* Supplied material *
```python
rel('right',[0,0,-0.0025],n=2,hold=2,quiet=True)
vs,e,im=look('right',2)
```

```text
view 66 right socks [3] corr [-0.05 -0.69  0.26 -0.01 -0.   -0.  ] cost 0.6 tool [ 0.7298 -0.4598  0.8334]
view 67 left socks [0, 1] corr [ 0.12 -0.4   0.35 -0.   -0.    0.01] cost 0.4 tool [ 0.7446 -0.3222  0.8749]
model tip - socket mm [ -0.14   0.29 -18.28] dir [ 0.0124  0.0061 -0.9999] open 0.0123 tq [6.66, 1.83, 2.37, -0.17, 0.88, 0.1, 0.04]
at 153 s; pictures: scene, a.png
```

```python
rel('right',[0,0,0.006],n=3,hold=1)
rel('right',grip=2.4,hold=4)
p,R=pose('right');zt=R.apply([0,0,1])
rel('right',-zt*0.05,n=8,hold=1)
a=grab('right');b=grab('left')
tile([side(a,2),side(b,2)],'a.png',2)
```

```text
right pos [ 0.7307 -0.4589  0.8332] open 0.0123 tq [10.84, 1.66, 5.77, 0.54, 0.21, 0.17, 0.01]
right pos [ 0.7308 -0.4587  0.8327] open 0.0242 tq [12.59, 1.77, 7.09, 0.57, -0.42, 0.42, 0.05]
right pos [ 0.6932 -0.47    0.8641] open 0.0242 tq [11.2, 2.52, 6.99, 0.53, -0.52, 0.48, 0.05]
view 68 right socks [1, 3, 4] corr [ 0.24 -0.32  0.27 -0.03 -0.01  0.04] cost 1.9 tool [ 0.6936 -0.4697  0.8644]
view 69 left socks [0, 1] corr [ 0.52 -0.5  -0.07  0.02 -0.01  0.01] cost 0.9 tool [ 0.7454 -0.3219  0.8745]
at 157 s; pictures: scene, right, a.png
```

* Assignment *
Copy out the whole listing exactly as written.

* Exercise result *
```python
rel('right',[0,0,-0.0025],n=2,hold=2,quiet=True)
vs,e,im=look('right',2)
```

```text
view 66 right socks [3] corr [-0.05 -0.69  0.26 -0.01 -0.   -0.  ] cost 0.6 tool [ 0.7298 -0.4598  0.8334]
view 67 left socks [0, 1] corr [ 0.12 -0.4   0.35 -0.   -0.    0.01] cost 0.4 tool [ 0.7446 -0.3222  0.8749]
model tip - socket mm [ -0.14   0.29 -18.28] dir [ 0.0124  0.0061 -0.9999] open 0.0123 tq [6.66, 1.83, 2.37, -0.17, 0.88, 0.1, 0.04]
at 153 s; pictures: scene, a.png
```

```python
rel('right',[0,0,0.006],n=3,hold=1)
rel('right',grip=2.4,hold=4)
p,R=pose('right');zt=R.apply([0,0,1])
rel('right',-zt*0.05,n=8,hold=1)
a=grab('right');b=grab('left')
tile([side(a,2),side(b,2)],'a.png',2)
```

```text
right pos [ 0.7307 -0.4589  0.8332] open 0.0123 tq [10.84, 1.66, 5.77, 0.54, 0.21, 0.17, 0.01]
right pos [ 0.7308 -0.4587  0.8327] open 0.0242 tq [12.59, 1.77, 7.09, 0.57, -0.42, 0.42, 0.05]
right pos [ 0.6932 -0.47    0.8641] open 0.0242 tq [11.2, 2.52, 6.99, 0.53, -0.52, 0.48, 0.05]
view 68 right socks [1, 3, 4] corr [ 0.24 -0.32  0.27 -0.03 -0.01  0.04] cost 1.9 tool [ 0.6936 -0.4697  0.8644]
view 69 left socks [0, 1] corr [ 0.52 -0.5  -0.07  0.02 -0.01  0.01] cost 0.9 tool [ 0.7454 -0.3219  0.8745]
at 157 s; pictures: scene, right, a.png
```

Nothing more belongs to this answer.